Hampton Court’s year long celebration of the 500th anniversary of Henry VIII’s accession is about to come to life with the first of two theatrical events being staged at the historic palace next week.
A Little Neck, a specially devised site specific performance will take over the palace in September but first up, The Play of the Weather, written in 1532, is being performed in the Great Hall on Thursday and Saturday.
Historic Royal Palaces are the driving force behind these theatre projects and Tom Betteridge, theatrical advisor for the independent charity and a professor of English and drama at Oxford Brookes University, says The Play of the Weather will give audiences the chance to learn about a different side to Henry VIII.
“People think of Henry’s court as formal and organised but when you look at it through the prism of drama you see a very different court,” he says. “It was was formal but it also had another side to it that you can’t really get out of the art or the architecture.
“It’s easy to think of Henry as a tyrant and he was - he was an awful man - but people still had fun in his court. The Play of the Weather is bawdy and funny.”

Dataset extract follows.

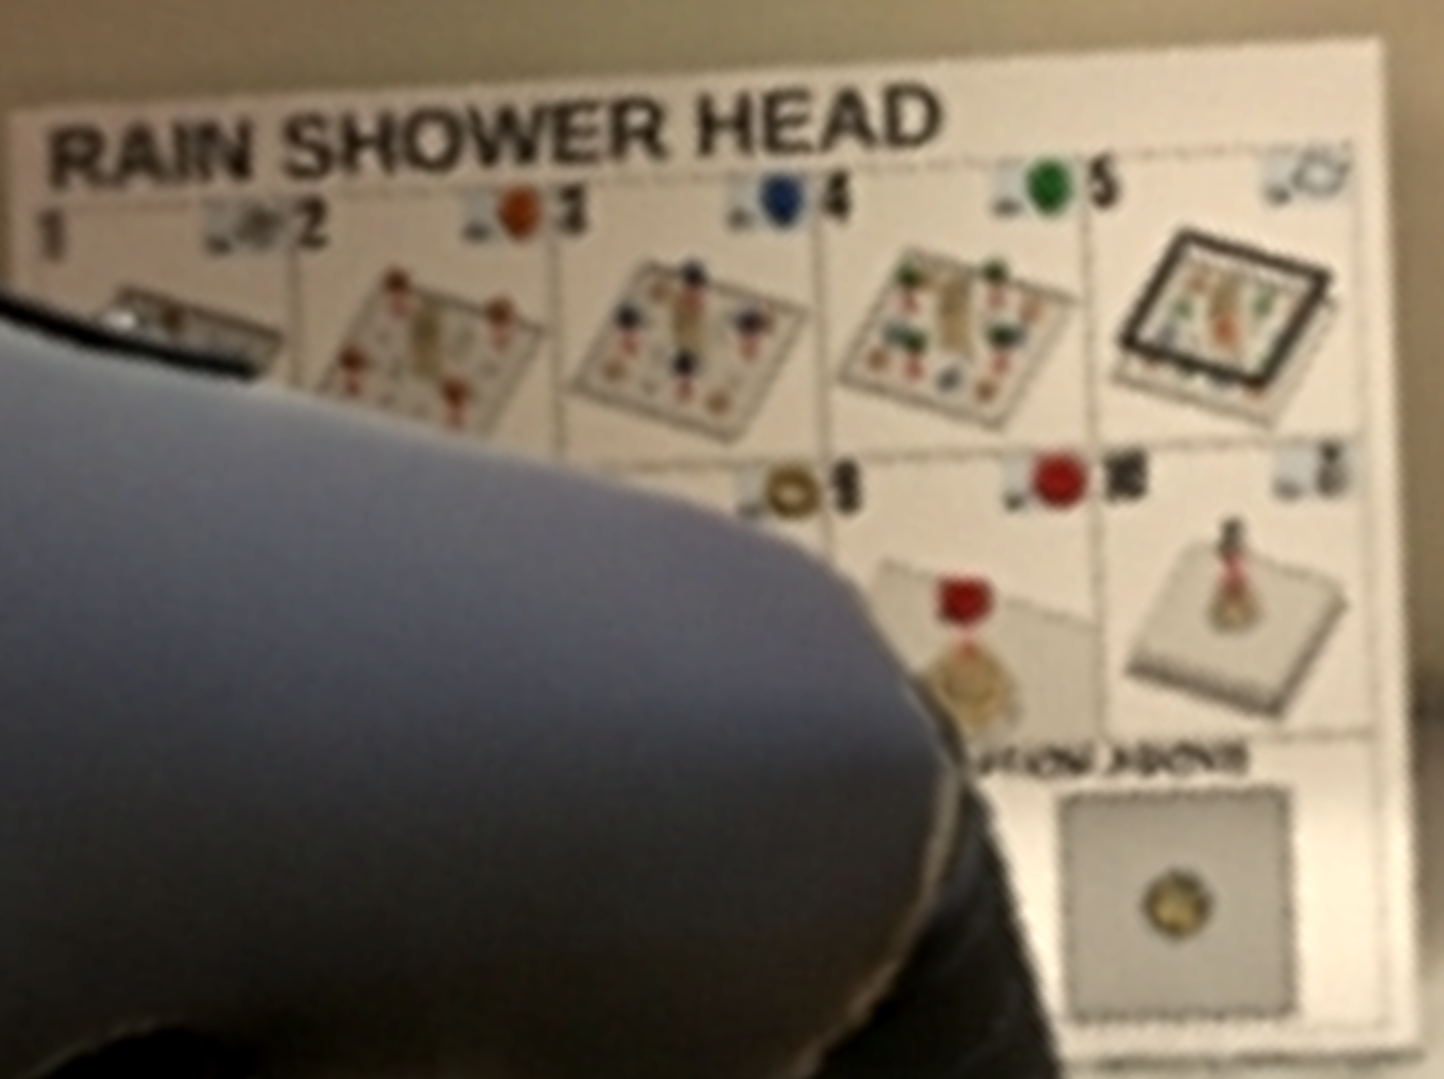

The play’s author John Heywood was a member of Henry’s court who wrote and staged many plays for the King, and Betteridge says that as well giving modern audiences an insight into courtly life, the play, in which Jupiter arrives on earth to resolve a dispute about the weather, also reveals much about Henry’s stance on religion and his marital affairs.
“There is a weird speech that comes out of nowhere,” explains Betteridge. “One of the characters, Merry Report, says Jupiter is too busy to see anyone because he is making a new moon as he doesn’t like the old one. The old moon is Catherine of Aragon and the new moon represents Anne Boleyn.
“The play was written in Christmas 1532 around the time he married Anne in secret, but Henry is not divorced until March 1533, so the speech is letting the court know Catherine is on her way out and Anne is on her way in.”
Although the play was not performed in the Great Hall in 1532 because the building had yet to be completed, Betteridge believes staging the play there in 2009 is a valuable historical exercise that will bring new visitors to Hampton Court.
However, the production, directed by the RSC’s Gregory Thompson, stops short of faithfully recreating an authentic Tudor performance. While the setting is the real thing and costumes are copied from Tudor drawings, the decision has been taken to not stick slavishly to historical accuracy - with the best reason being that little is known about how the plays were staged and performed.
“The production is more of a hypothesis - this is a way it could have been done,” adds Betteridge. “Choosing an acting style is fraught, for example. There is an argument to say it would have been very extreme like in silent films but I don ‘t believe that as the play is a complex piece of writing.
“Why put all that effort into the words if you didn’t want to act in a way that would make them understandable?”